Свинья грязи всегда найдет, сказал народ, и тут же принялся за воплощение афоризма в жизнь. Жрали мы не просто много, а очень много. В течение нескольких дней образовались клубы любителей пива, предпочитателей портвейна, обожателей горьких настоек и самая агрессивная партия – фанатов водки. Поскольку яблочное вино не любил никто, мне пришлось примкнуть к последней, как самой многочисленной.
Пили мы, как я уже говорил, почти каждый день. Но только если все остальные члены калейдоскопически менялись, то я неизменно находился в центре композиции. Почему – не знаю. Возможно, следуя старому принципу: хочешь разрушить движение – возглавь его.
Но я не похмелялся. Дико болел до обеда, меня трясло, я истекал алкогольным потом, не мог конспектировать лекции, но не похмелялся. Это не значит, что я понимал всю пагубность такой привычки. Это значит, что я по утрам просто не мог на родимую даже смотреть. А не то что пить.
Но как-то мы уехали на деревенскую свадьбу, где пили на выживаемость. Пили так, что я даже не смог участвовать в традиционной драке. Так, вышел только штакетником помахать на заднем фоне, в подтанцовке.
Утром боди встало на четвереньки посреди избы, полной павших бойцов за свободу слова и дела. В смысле – все были мертвецки пьяны. В этот день, я так полагаю, у меня погибла – и зарубцевалась впоследствии – добрая половина мозга. Все, что я уничтожил возлияниями после этого, – жалкие крохи, не стоящие упоминания.

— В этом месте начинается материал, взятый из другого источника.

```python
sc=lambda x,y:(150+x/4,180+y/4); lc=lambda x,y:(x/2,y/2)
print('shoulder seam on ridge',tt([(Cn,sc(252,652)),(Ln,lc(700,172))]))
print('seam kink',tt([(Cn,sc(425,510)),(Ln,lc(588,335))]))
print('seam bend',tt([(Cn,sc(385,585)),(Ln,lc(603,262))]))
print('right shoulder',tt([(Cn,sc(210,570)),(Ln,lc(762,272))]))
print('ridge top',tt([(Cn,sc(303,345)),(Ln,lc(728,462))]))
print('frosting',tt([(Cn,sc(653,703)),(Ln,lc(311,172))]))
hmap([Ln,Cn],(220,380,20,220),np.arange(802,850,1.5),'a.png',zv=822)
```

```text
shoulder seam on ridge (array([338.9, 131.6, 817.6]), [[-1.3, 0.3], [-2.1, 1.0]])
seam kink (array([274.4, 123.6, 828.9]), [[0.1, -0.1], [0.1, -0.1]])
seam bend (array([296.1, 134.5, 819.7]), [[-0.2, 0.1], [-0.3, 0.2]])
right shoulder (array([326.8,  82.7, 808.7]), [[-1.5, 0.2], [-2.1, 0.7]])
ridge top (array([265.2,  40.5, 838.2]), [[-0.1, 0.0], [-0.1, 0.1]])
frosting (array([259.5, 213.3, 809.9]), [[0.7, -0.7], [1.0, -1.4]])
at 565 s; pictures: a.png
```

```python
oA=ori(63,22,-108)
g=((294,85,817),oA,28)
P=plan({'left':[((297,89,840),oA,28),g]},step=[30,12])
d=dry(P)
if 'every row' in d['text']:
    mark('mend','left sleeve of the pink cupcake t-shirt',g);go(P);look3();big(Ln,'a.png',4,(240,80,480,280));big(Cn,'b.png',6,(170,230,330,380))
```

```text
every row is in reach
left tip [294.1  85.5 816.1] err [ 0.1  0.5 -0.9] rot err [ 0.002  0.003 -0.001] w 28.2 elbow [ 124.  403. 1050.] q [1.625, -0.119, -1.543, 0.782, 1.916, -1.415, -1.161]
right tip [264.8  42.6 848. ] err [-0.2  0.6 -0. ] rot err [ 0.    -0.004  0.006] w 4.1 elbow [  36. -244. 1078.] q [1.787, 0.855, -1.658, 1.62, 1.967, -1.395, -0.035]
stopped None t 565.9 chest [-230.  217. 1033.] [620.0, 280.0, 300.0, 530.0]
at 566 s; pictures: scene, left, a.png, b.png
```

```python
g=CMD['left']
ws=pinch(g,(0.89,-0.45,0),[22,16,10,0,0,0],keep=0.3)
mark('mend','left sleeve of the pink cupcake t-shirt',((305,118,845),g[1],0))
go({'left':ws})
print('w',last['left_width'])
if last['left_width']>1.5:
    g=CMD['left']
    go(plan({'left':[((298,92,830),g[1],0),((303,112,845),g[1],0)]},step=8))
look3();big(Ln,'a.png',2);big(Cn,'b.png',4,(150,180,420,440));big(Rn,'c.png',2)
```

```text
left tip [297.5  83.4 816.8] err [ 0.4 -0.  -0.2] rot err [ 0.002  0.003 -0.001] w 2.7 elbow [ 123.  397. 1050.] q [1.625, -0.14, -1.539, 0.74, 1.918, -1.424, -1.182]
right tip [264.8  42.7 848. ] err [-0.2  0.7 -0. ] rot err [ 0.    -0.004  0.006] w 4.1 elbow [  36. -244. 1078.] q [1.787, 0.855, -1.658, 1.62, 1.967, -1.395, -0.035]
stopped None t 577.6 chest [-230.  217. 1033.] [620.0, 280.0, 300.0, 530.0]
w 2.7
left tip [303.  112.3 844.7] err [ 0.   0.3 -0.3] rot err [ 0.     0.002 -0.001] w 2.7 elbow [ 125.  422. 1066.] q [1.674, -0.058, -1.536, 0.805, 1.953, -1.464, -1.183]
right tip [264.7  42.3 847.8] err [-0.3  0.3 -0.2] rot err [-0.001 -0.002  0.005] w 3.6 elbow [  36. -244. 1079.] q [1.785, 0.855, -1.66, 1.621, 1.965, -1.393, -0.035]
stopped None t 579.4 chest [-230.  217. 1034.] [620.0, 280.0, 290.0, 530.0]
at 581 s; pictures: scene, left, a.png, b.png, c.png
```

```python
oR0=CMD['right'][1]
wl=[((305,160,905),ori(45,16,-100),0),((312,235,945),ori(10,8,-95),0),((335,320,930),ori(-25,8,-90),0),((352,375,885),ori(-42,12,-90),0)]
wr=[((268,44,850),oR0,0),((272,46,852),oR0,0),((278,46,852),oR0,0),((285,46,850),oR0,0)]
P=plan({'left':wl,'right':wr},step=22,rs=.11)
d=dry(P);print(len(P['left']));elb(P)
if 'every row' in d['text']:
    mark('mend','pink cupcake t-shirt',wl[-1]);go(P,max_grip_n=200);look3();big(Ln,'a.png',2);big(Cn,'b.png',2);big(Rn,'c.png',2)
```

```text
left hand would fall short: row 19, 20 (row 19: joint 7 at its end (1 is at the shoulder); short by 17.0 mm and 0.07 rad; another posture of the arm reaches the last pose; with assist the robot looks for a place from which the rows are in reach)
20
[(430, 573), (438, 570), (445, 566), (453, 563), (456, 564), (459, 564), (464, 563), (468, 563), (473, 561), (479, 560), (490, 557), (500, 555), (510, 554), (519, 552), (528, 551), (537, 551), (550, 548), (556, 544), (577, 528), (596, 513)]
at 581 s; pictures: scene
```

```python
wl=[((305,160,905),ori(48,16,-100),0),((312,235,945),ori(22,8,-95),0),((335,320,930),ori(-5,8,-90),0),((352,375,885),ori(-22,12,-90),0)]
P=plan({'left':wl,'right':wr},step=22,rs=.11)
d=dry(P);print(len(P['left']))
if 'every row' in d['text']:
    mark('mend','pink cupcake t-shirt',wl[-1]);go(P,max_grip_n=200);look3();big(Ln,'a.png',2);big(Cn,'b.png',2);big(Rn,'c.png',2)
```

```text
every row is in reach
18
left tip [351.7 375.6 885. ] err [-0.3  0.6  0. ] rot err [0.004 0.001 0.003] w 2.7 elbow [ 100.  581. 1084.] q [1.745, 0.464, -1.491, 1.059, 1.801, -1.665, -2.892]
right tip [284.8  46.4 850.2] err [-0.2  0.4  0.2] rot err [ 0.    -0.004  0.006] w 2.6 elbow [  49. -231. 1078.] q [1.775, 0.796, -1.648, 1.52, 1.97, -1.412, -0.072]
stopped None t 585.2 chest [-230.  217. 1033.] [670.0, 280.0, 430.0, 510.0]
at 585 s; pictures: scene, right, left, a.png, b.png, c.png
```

Удивительно, но боди даже на четвереньках стояло с трудом. В соседней комнате сердобольные хозяйки устроили пункт скорой помощи, куда я приполз, как отравленная гербицидами улитка. С трудом залез на стул. Положил трясущиеся руки на стол и стал смотреть на дымящуюся тарелку с тугими деревенскими пельменями. Есть (а равно и жить) я все равно не мог, но запах чувствовал. «Выпейте рюмочку – полегчает», – раздался нежный, ангельский, межпланетный какой-то женский голос. Я в ужасе замотал головой и от этого взвыл. Резкая боль проткнула оба полушария от уха до уха, да еще зацепила глаза.
«Выпейте-выпейте!» – повторила чаровница.
«Пей, легче будет!» – произнес дракон-подросток, положил ногу на ногу, а чешуйчатый хвост на плечо.
Я выпил…
Дракон никогда не говорит: нажрись в говнище, впади в кому или спи в салате. У него и голоса-то нет серьезного. Он шепчет, как змея. Улыбается, как дельфин. Знает удивительно спокойные, мягкие слова. Рюмочка. Стопочка. На посошок. Для сугреву. Дабы не отвыкнуть. По маленькой. Сегодня можно. Чтобы не обидеть. За прекрасных дам. Ты меня уважаешь? После первой не закусывают. Не пьем, а лечимся. Родимая. Беленькая. Чистая как слеза.